Cicilan saya bayarkan secara teratur dan seperti yang saya prediksi, pengaturan keuangan saya tidak terganggu dengan adanya cicilan bulanan ini. Tapi..tapi kadang saya berandai-andai kalau saja saya lebih berani mengambil resiko dengan memilih rumah yang lebih dekat Jakarta atau lebih besar atau lebih-lebih lainnya. Tapi kemudian saya ingat kalau saya telah menetapkan pilihan. Saya sudah pertimbangkan baik-baik, malah sampai membuat analisis SWOT segala.

Saya telah menentukan pilihan, saya mesti berani bertanggung-jawab juga atas pilihan itu. Kini setiap kali saya merasa tak puas hati, saya ingat-ingat kata-kata Raja George V: teach me neither to cry for the moon nor to cry over spilt milk.

Tentang Indonesia dan Dunia
Apa kabar Indonesia di 2015? Ada banyak hal yang terjadi, tapi ini yang saya ingat: Indonesia membuat heboh dengan hukuman mati bagi para pengedar narkoba. Kasus Mary Jane dari Filipina jadi yang paling kontroversial dan dramatis. Hukuman mati untuknya ditangguhkan karena mendadak dia diposisikan sebagai korban dan segala macam masalah sosial dimunculkan sebagai latar belakangnya. Karena hukuman mati ini pula, Brasil meradang dan sempat menarik duta besarnya dari Indonesia. Australia pun marah dan sempat membuka kembali cerita bantuan mereka pascatsunami Aceh yang dibalas dengan pengumpulan koin receh dari warga Indonesia.

Gaduh jadi kata yang sering terdengar dan dilekatkan untuk Kabinet Kerja di bawah Presiden Jokowi karena antarmenteri yang sering berseberangan jalan. Contohnya, Menko Rizal Ramli mengomentari masalah Freeport dan listrik prabayar yang bagaimanapun terkait dengan kementerian yang mengurusi masalah energi.

Setya Novanto jadi salah satu bintang dalam pentas politik setelah (yang diduga) rekaman percakapannya dengan Freeport dibuka oleh Menteri ESDM Sudirman Said. Hasilnya, ia tidak lagi menjabat sebagai Ketua DPR sementara proses persidangan masih terus berlangsung.

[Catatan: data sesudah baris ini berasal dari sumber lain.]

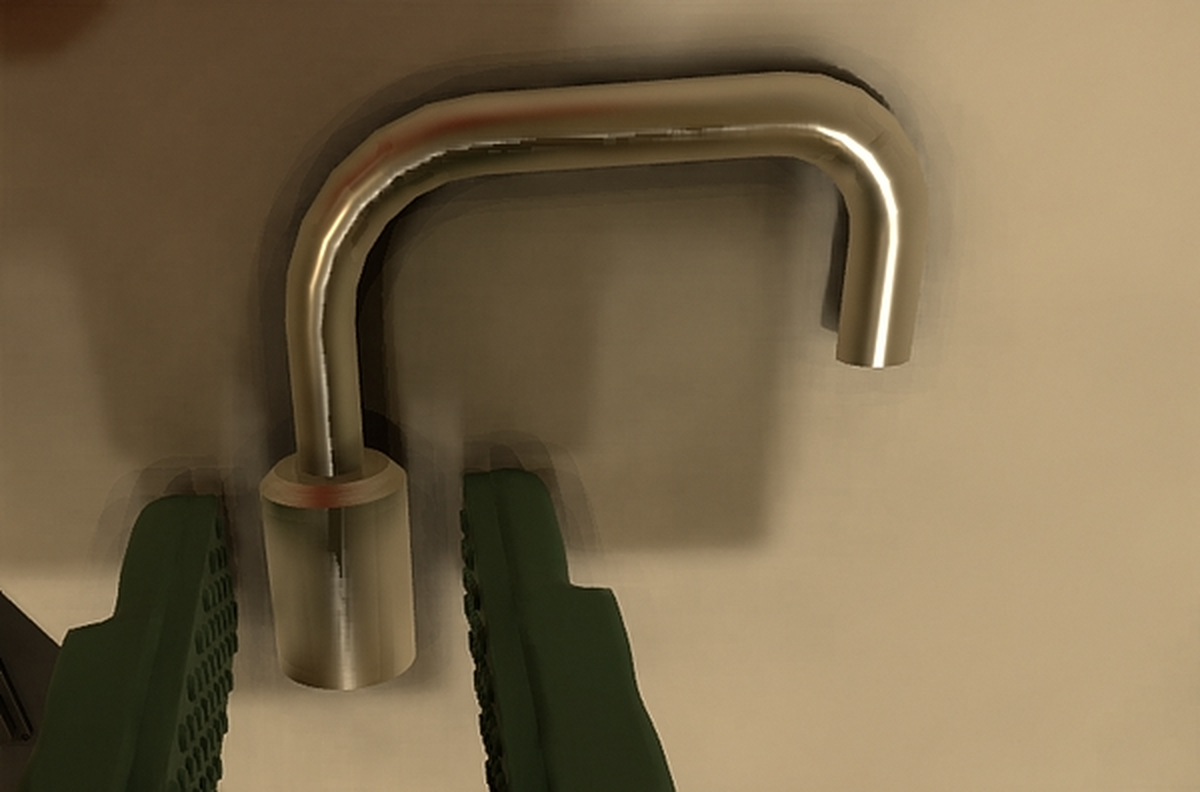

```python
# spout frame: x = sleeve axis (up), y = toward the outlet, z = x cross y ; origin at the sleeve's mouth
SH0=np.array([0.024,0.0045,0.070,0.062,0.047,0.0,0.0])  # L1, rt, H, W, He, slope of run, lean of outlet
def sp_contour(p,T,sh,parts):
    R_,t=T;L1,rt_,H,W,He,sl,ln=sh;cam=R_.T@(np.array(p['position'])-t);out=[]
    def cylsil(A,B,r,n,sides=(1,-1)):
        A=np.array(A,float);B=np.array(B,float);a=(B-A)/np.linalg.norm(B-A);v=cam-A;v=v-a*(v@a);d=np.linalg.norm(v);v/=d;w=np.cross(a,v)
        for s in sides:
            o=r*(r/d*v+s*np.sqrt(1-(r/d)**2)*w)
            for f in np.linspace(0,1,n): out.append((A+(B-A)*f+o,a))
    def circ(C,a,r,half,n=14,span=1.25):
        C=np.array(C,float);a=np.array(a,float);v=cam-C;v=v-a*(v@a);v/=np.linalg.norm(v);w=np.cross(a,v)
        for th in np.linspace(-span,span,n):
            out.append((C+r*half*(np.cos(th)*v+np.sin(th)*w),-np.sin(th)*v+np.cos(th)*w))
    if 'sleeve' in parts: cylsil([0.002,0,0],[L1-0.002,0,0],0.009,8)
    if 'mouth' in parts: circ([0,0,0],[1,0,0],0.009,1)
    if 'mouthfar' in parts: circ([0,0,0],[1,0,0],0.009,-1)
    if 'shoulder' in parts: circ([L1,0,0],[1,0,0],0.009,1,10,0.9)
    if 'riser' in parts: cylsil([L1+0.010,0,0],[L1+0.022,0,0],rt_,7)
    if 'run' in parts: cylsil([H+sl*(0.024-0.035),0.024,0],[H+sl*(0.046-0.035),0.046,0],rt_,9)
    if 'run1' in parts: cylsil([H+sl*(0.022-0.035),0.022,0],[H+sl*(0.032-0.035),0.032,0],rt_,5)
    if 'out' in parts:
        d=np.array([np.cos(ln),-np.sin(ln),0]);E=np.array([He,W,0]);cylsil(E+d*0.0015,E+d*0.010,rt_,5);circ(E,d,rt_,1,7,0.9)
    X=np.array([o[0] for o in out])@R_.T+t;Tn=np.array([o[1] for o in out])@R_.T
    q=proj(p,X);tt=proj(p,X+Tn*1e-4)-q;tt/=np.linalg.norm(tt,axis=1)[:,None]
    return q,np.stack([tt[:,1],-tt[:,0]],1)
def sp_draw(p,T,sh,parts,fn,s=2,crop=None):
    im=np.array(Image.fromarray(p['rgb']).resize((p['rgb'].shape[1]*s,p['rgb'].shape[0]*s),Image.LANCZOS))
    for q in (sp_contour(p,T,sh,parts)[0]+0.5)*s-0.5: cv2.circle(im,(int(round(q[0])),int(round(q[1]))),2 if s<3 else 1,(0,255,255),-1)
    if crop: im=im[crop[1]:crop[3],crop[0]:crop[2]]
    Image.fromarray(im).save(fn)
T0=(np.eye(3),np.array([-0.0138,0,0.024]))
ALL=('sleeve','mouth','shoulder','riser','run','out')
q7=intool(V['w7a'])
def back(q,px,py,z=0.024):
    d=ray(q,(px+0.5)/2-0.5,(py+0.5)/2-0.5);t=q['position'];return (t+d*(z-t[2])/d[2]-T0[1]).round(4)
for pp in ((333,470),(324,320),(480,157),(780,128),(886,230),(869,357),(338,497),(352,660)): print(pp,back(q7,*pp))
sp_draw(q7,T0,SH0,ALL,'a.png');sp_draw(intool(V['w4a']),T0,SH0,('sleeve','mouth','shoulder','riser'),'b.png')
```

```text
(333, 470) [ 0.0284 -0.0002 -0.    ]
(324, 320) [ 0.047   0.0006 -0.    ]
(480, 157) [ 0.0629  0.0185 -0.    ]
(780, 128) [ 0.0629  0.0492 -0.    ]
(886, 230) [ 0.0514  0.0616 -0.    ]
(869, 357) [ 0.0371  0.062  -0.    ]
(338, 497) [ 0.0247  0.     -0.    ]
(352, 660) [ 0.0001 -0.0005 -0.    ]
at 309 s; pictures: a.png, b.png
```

Kontroversi Gojek dan transportasi berbasis online lainnya sempat pula mewarnai berita di koran-koran. Metromini juga sempat menjadi isu publik karena beberapa kecelakaan berturut-turut yang menewaskan total puluhan orang. Kasus Salim Kancil menjadikan saya bertanya-tanya tentang penegakan hukum di Indonesia dan manusianya. Saya tahu Indonesia masih jauh dari sempurna, tapi menyiksa seseorang hingga meninggal di tengah hari dekat tempat anak-anak bersekolah adalah sebuah tindakan di luar nalar saya.

Menjelang akhir 2015, pimpinan KPK dipilih dan entah kenapa saya merasa tidak seyakin sebelumnya. Rasa frustasi ini pernah saya bagi ke Kimi ketika ia berkunjung ke Jakarta pada liburan Natal, dan ternyata Kimi juga punya pemikiran yang sama.

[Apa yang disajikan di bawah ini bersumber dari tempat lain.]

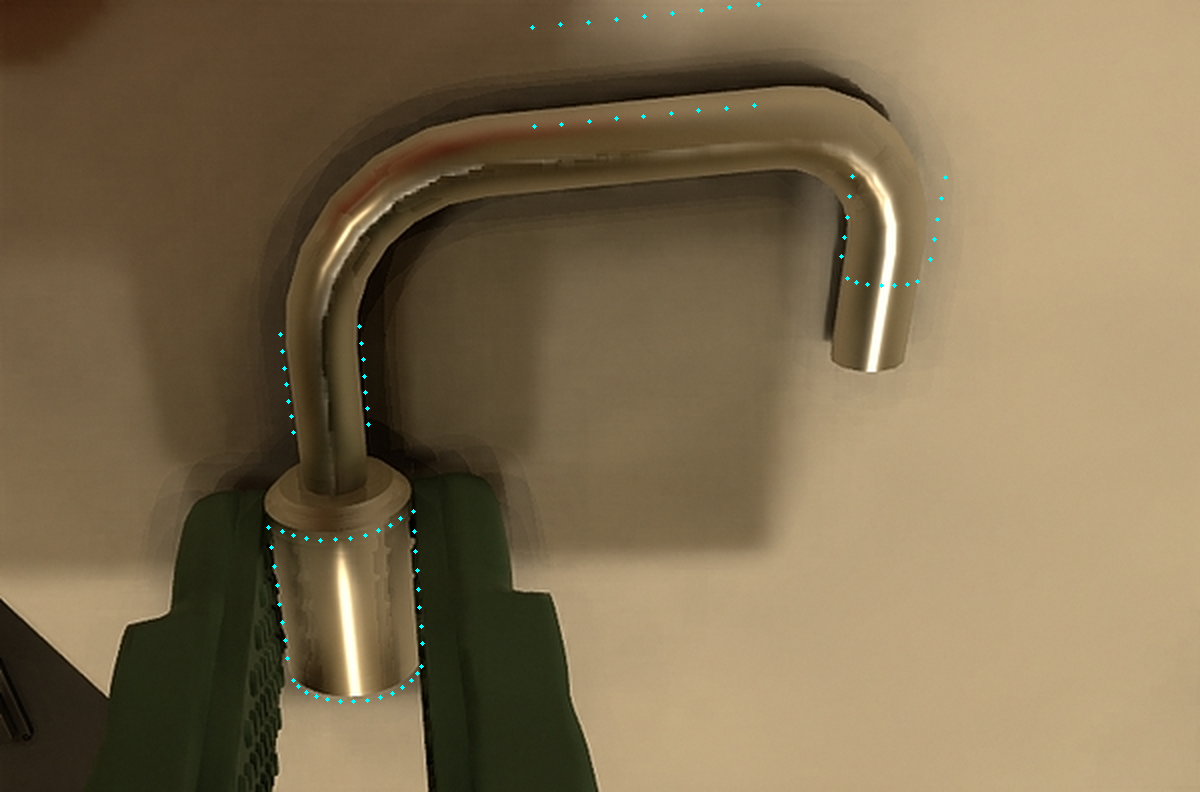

Untuk skala lebih besar, bom di Paris menjadi salah satu yang paling memorable. Sejak saat itu, saya merasa Eropa sudah tidak aman lagi. Sebelumnya, berita mengenai pengungsi dari Timur Tengah yang membanjiri Eropa juga memenuhi halaman berita. Kejadian ini hampir diabaikan dunia hingga satu peristiwa muncul tentang bocah lelaki kecil asal Suriah yang meninggal di tepi pantai ketika keluarganya hendak mengungsi. Aylan Kurdi, nama bocah itu, ditemukan dalam posisi telungkup dengan kaos merah dan celana biru. Karena kematiannya, dunia jadi lebih peduli dan negara-negara Eropa mulai mencari jalan keluar untuk para pengungsi.

Well, untuk cerita yang lebih ringan, di tahun 2015 ini pula ada salah sebut saat penganugerahan Miss Universe 2015. MC menyebutkan juaranya adalah Miss Colombia, padahal seharusnya Miss Philippines. Ini adalah kejadian di ajang Miss Universe yang paling unik buat saya, menggeser Miss Universe 2008 saat Miss USA terpeleset saat akan tampil.

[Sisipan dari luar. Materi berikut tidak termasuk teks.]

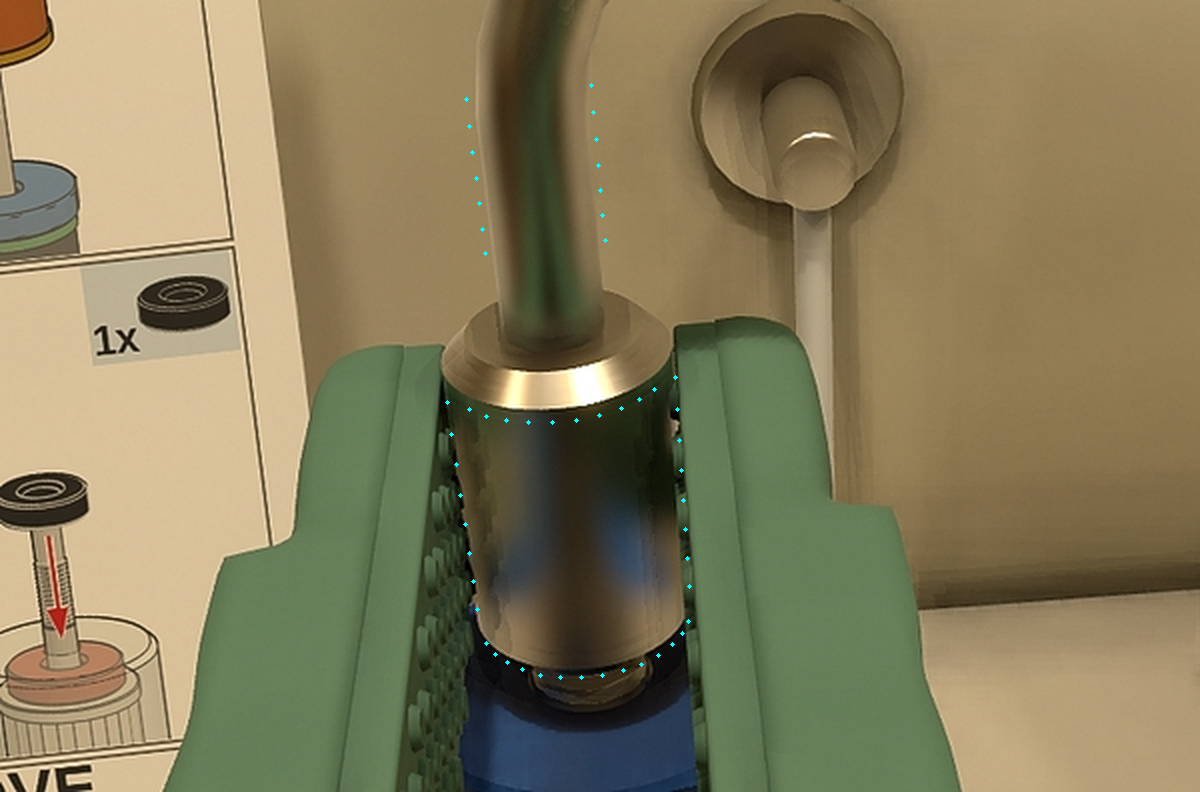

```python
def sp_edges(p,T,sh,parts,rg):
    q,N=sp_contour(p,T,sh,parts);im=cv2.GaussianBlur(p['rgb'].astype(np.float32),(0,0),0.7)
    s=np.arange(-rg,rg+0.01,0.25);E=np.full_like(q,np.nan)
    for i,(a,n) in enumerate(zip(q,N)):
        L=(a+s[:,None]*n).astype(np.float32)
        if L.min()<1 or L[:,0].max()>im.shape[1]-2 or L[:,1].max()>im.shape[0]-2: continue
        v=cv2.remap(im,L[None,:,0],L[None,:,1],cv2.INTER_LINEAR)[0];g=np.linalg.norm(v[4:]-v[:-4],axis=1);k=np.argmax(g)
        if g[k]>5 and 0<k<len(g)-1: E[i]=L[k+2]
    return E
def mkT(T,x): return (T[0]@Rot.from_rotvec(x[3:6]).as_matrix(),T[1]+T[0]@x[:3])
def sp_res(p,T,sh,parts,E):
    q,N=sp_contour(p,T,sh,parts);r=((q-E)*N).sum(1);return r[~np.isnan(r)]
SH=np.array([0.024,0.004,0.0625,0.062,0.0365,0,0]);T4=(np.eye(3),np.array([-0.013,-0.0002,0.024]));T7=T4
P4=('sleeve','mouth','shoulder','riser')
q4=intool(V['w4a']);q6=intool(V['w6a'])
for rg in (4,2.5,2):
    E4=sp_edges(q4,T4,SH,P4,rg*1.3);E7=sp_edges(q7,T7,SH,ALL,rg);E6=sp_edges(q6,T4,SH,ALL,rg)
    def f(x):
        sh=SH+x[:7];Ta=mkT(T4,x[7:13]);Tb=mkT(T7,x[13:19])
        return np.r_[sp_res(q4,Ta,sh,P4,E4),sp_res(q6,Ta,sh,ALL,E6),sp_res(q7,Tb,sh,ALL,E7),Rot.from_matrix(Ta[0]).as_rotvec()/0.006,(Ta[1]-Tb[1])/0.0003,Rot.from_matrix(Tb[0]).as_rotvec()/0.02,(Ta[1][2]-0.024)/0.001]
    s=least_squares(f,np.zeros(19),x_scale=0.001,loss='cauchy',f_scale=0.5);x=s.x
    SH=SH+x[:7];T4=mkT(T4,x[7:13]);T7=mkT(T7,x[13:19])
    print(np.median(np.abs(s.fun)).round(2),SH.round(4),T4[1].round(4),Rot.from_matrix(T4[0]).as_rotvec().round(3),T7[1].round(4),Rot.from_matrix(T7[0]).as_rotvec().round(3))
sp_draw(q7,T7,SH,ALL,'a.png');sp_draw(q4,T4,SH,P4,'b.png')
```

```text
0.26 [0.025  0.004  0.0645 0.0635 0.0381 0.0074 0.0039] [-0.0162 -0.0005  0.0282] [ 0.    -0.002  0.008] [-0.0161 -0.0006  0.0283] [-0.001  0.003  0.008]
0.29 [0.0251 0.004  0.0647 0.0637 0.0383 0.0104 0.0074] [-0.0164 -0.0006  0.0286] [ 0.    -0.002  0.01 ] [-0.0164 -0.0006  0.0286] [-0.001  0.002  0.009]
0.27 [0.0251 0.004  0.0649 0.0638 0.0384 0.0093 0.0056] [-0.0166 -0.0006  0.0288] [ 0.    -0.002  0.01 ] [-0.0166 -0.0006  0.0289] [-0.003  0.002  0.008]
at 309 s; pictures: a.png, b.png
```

Begitulah kisah-kisah 2015 yang memorable buat saya. Ada juga tentang hal lainnya tapi saya pikir terlalu personal untuk ditulis di sini. Tahun baru 2016 saya rayakan di rumah saudara di Arum Indah bersama keluarga dengan cemilan pempek kapal selam. Lima tahun berturut-turut sebelumnya saya rayakan di Jakarta dan sekali di Wageningen di 2013.

Menyambut 2016, saya bersemangat karena dua hal: saya sudah punya tiket ke Seoul pada April ini dan guess what, saya juga (akhirnya) membeli tiket ke Tokyo untuk September nanti.

I.CAN’T.WAIT!

Tiba-tiba saya yakin 2016 akan jadi tahun yang menyenangkan.